Я швырнул ножницы на стол, они зазвенели.
Передо мной лежал разбойник Гестас и тихо стонал.
Я обработал, промыл водкой, залил йодом и зашил ему колотую рану. Ничего особенного. Никакого чуда.
Простая операция, простецкая, студент медицинского факультета сделает без труда.
Я продолжал читать заключенным Евангелие. Когда нас выгоняли на прогулку в тюремный двор, я понимал: вот она осень, вот оно предзимье, скоро снег повалит. Настало утро, нам всем приказали: на выход! с вещами! – и из одной тюрьмы погнали в другую. Пешком, через всю столицу. Ранним осенним утром, затемно. Нигде не горел свет. Ночью город погружали во мрак. Чтобы враг не узрел его с воздуха и не начал сбрасывать бомбы.
Мои воры молча топали рядом со мной. Я шёл, ими окруженный. Мне это даже нравилось: защита. От кого? Кто собирался напасть на нашу тюремную колонну? Мне захотелось на фронт, в мой покинутый госпиталь. Там я приносил пользу Родине, находился на своем месте и в своё время. А в тюрьме я пребывал в безвременье. Мне иной раз чудилось: это застенки Понтия Пилата, и я вправду среди разбойников, приговоренных к казни, и рассказываю им то, что еще только должно произойти. Завтра.
Так мешались в одном котле времена. Я отощал, с усмешкой щупал свои железно торчащие ребра. Сам себе прощупывал печень. Увеличена. Это недоедание. Проще сказать, голод. В баланде, приносимой нам, плавали свекольные хвосты, а мы смеялись: крысиные.

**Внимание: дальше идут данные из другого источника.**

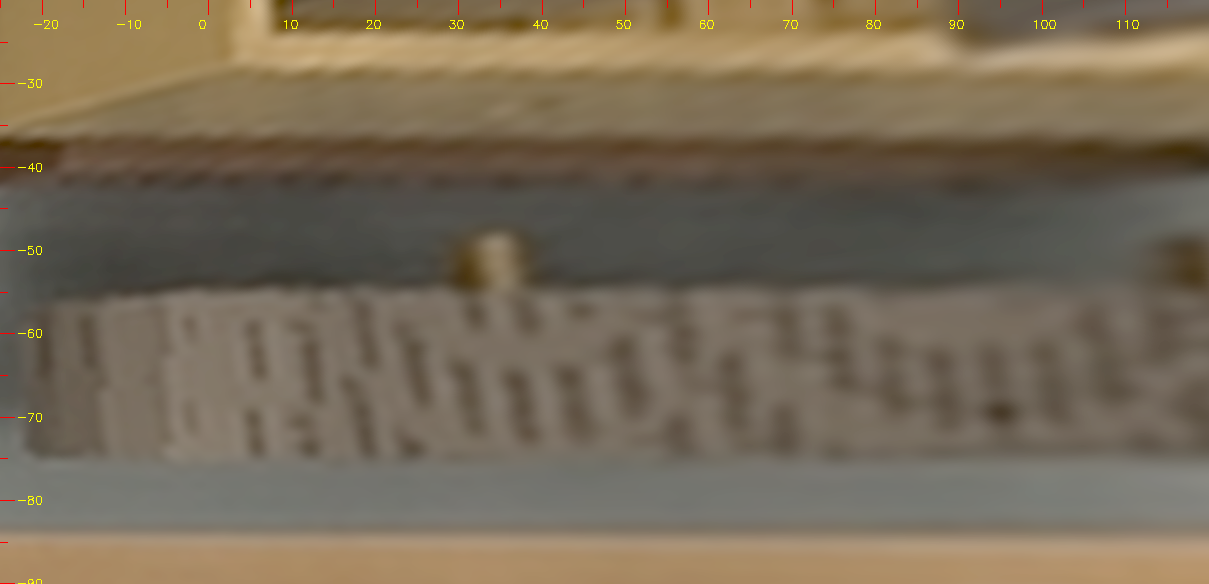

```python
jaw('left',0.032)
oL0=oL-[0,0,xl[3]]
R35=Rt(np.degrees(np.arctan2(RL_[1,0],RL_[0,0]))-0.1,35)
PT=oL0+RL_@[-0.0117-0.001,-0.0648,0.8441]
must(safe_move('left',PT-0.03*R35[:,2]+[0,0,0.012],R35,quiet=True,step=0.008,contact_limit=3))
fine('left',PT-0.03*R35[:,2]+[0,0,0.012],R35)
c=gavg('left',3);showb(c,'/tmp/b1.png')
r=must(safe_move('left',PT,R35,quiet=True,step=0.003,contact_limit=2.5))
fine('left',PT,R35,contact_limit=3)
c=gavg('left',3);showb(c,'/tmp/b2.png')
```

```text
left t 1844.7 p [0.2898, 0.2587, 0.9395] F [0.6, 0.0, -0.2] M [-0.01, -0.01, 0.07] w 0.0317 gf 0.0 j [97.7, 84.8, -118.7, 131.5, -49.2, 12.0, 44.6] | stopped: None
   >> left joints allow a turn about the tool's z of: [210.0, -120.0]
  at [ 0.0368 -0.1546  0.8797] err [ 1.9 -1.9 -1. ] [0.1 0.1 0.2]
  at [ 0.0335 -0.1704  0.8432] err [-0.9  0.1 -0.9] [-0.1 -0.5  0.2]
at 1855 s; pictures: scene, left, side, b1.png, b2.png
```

В новой тюрьме нас разделили. Воров угнали в неизвестность, меня и ещё трёх человек всунули в пустую, маленькую, тесную камеру с двумя нарами. Будем спать валетом, процедил бородатый узник. Я уловил в нем сходство с тем госпитальным доктором, вспомнил, как мы виртуозно и просто сбежали из вражеского плена. Он сказал: поздравляю нас, товарищи, мы политические! Я задумался. Я – политический? Почему? Потому, что священник? А разве вера – не личное дело человека?
Не-е-е-ет, нашептывал мне тонкий лисий голосок изнутри, нет, врёшь, нет у нас больше никаких личных дел, всё общественное, всё – общее. Всеобщее. И будь добр…
Я не додумывал. И так было всё ясно. Нам всем раздали бараньи тулупы. Меж собой мы толковали: значит, далёко повезут. На Север, на Урал, может быть, в Сибирь. Нас однажды повели на прогулку в тулупах. Вышли, а под серым шерстяным небом снег, и блестит, как старое столовое серебро. Наледью покрылся. Я присел на корточки, взял снег в руку и ел его. Пить хотел, а воды давали мало.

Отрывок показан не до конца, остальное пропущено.